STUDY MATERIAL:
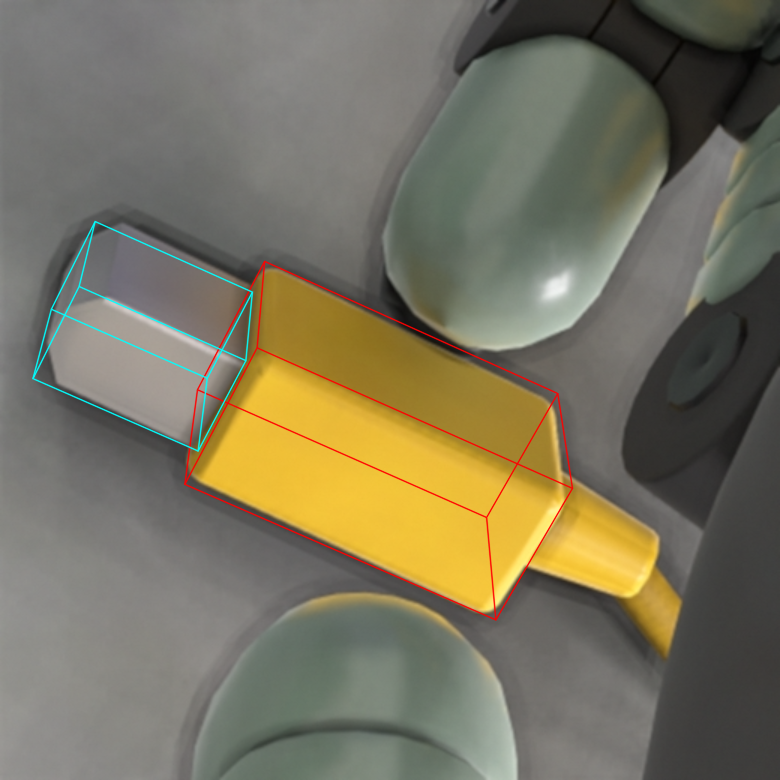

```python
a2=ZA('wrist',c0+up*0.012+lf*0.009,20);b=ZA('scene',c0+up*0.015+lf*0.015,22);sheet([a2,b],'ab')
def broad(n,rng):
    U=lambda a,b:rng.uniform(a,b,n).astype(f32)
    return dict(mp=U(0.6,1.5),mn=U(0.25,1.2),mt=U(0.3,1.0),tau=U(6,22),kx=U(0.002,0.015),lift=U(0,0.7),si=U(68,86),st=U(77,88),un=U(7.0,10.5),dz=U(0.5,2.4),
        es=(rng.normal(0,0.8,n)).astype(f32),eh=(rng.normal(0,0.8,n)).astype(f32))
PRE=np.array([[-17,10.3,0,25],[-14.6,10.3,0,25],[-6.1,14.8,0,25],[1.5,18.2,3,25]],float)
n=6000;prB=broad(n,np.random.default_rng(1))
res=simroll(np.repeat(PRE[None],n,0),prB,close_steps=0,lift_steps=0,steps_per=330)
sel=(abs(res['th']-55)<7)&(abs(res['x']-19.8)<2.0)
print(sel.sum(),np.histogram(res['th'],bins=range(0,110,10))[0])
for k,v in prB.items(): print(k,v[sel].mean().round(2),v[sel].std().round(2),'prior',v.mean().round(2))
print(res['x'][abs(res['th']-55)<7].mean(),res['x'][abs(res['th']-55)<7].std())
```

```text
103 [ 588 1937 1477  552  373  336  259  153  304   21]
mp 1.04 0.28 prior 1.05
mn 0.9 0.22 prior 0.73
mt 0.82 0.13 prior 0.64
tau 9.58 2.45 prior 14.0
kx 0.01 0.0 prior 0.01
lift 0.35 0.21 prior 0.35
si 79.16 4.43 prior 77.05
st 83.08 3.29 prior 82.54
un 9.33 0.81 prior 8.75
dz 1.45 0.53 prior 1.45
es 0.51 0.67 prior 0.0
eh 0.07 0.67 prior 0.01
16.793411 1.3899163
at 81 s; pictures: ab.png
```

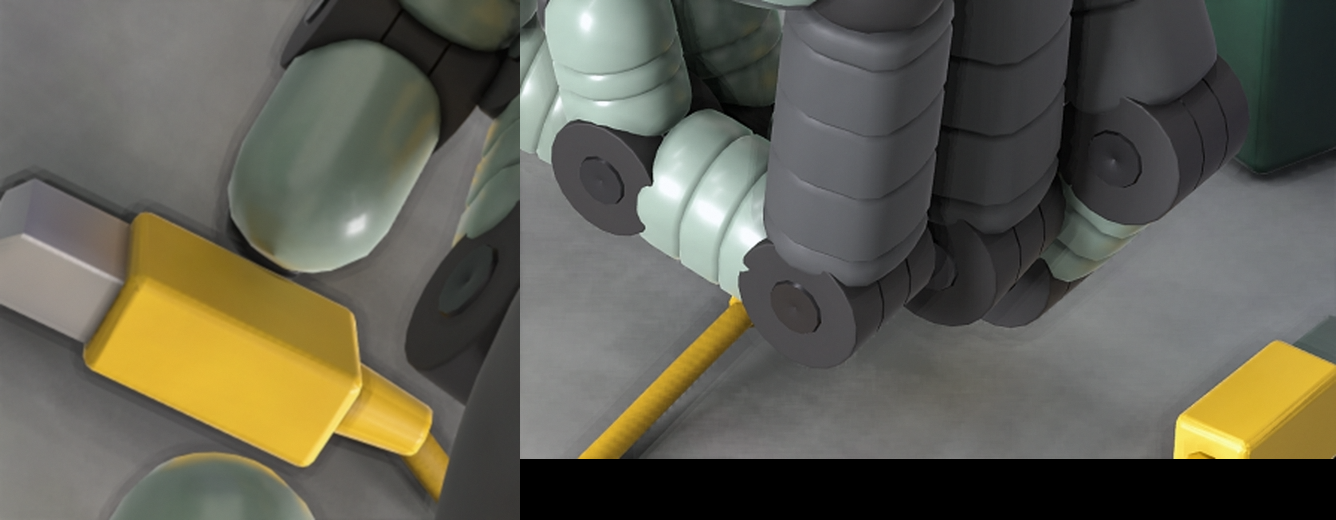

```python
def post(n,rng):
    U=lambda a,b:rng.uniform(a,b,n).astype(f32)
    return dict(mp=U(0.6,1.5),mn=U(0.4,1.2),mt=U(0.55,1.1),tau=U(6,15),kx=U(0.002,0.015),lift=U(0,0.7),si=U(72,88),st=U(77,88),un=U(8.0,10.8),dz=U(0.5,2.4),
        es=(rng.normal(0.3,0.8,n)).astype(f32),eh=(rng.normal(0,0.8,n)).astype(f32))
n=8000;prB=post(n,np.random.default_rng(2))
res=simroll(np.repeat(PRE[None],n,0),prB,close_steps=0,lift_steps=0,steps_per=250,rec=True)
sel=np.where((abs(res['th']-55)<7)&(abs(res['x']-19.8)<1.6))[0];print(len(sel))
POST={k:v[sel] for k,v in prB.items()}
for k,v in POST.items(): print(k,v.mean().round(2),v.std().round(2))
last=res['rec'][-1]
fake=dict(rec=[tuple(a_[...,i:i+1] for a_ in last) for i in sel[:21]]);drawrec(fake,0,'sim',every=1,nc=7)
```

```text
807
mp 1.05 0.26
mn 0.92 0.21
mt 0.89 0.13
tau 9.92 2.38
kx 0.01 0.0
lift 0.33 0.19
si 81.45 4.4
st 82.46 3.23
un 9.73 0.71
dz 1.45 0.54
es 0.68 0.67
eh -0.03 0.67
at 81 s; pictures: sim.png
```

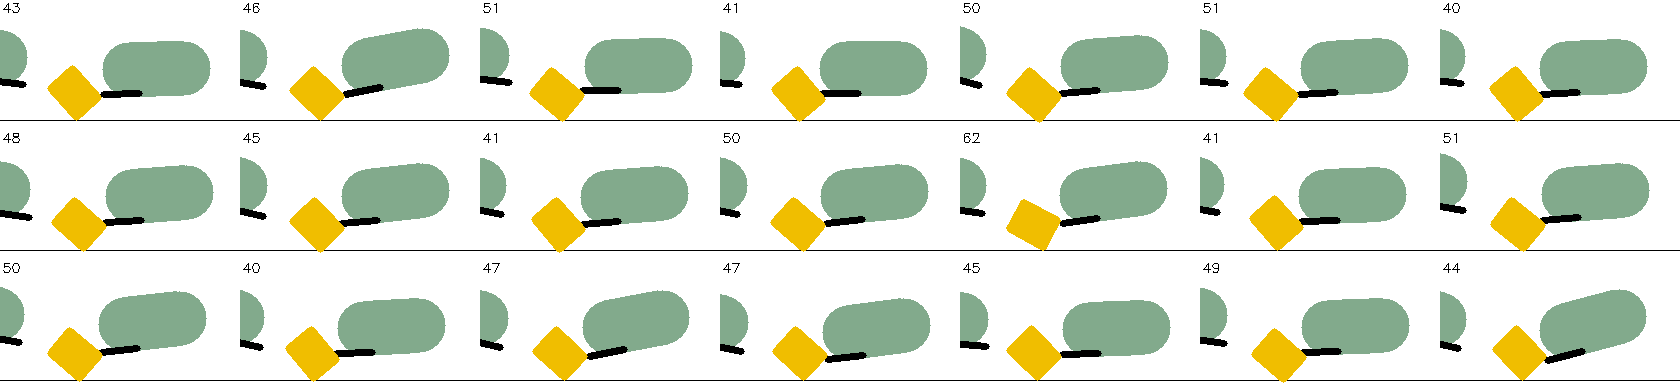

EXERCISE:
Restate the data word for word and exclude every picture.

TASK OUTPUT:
```python
a2=ZA('wrist',c0+up*0.012+lf*0.009,20);b=ZA('scene',c0+up*0.015+lf*0.015,22);sheet([a2,b],'ab')
def broad(n,rng):
    U=lambda a,b:rng.uniform(a,b,n).astype(f32)
    return dict(mp=U(0.6,1.5),mn=U(0.25,1.2),mt=U(0.3,1.0),tau=U(6,22),kx=U(0.002,0.015),lift=U(0,0.7),si=U(68,86),st=U(77,88),un=U(7.0,10.5),dz=U(0.5,2.4),
        es=(rng.normal(0,0.8,n)).astype(f32),eh=(rng.normal(0,0.8,n)).astype(f32))
PRE=np.array([[-17,10.3,0,25],[-14.6,10.3,0,25],[-6.1,14.8,0,25],[1.5,18.2,3,25]],float)
n=6000;prB=broad(n,np.random.default_rng(1))
res=simroll(np.repeat(PRE[None],n,0),prB,close_steps=0,lift_steps=0,steps_per=330)
sel=(abs(res['th']-55)<7)&(abs(res['x']-19.8)<2.0)
print(sel.sum(),np.histogram(res['th'],bins=range(0,110,10))[0])
for k,v in prB.items(): print(k,v[sel].mean().round(2),v[sel].std().round(2),'prior',v.mean().round(2))
print(res['x'][abs(res['th']-55)<7].mean(),res['x'][abs(res['th']-55)<7].std())
```

```text
103 [ 588 1937 1477  552  373  336  259  153  304   21]
mp 1.04 0.28 prior 1.05
mn 0.9 0.22 prior 0.73
mt 0.82 0.13 prior 0.64
tau 9.58 2.45 prior 14.0
kx 0.01 0.0 prior 0.01
lift 0.35 0.21 prior 0.35
si 79.16 4.43 prior 77.05
st 83.08 3.29 prior 82.54
un 9.33 0.81 prior 8.75
dz 1.45 0.53 prior 1.45
es 0.51 0.67 prior 0.0
eh 0.07 0.67 prior 0.01
16.793411 1.3899163
at 81 s; pictures: ab.png
```


```python
def post(n,rng):
    U=lambda a,b:rng.uniform(a,b,n).astype(f32)
    return dict(mp=U(0.6,1.5),mn=U(0.4,1.2),mt=U(0.55,1.1),tau=U(6,15),kx=U(0.002,0.015),lift=U(0,0.7),si=U(72,88),st=U(77,88),un=U(8.0,10.8),dz=U(0.5,2.4),
        es=(rng.normal(0.3,0.8,n)).astype(f32),eh=(rng.normal(0,0.8,n)).astype(f32))
n=8000;prB=post(n,np.random.default_rng(2))
res=simroll(np.repeat(PRE[None],n,0),prB,close_steps=0,lift_steps=0,steps_per=250,rec=True)
sel=np.where((abs(res['th']-55)<7)&(abs(res['x']-19.8)<1.6))[0];print(len(sel))
POST={k:v[sel] for k,v in prB.items()}
for k,v in POST.items(): print(k,v.mean().round(2),v.std().round(2))
last=res['rec'][-1]
fake=dict(rec=[tuple(a_[...,i:i+1] for a_ in last) for i in sel[:21]]);drawrec(fake,0,'sim',every=1,nc=7)
```

```text
807
mp 1.05 0.26
mn 0.92 0.21
mt 0.89 0.13
tau 9.92 2.38
kx 0.01 0.0
lift 0.33 0.19
si 81.45 4.4
st 82.46 3.23
un 9.73 0.71
dz 1.45 0.54
es 0.68 0.67
eh -0.03 0.67
at 81 s; pictures: sim.png
```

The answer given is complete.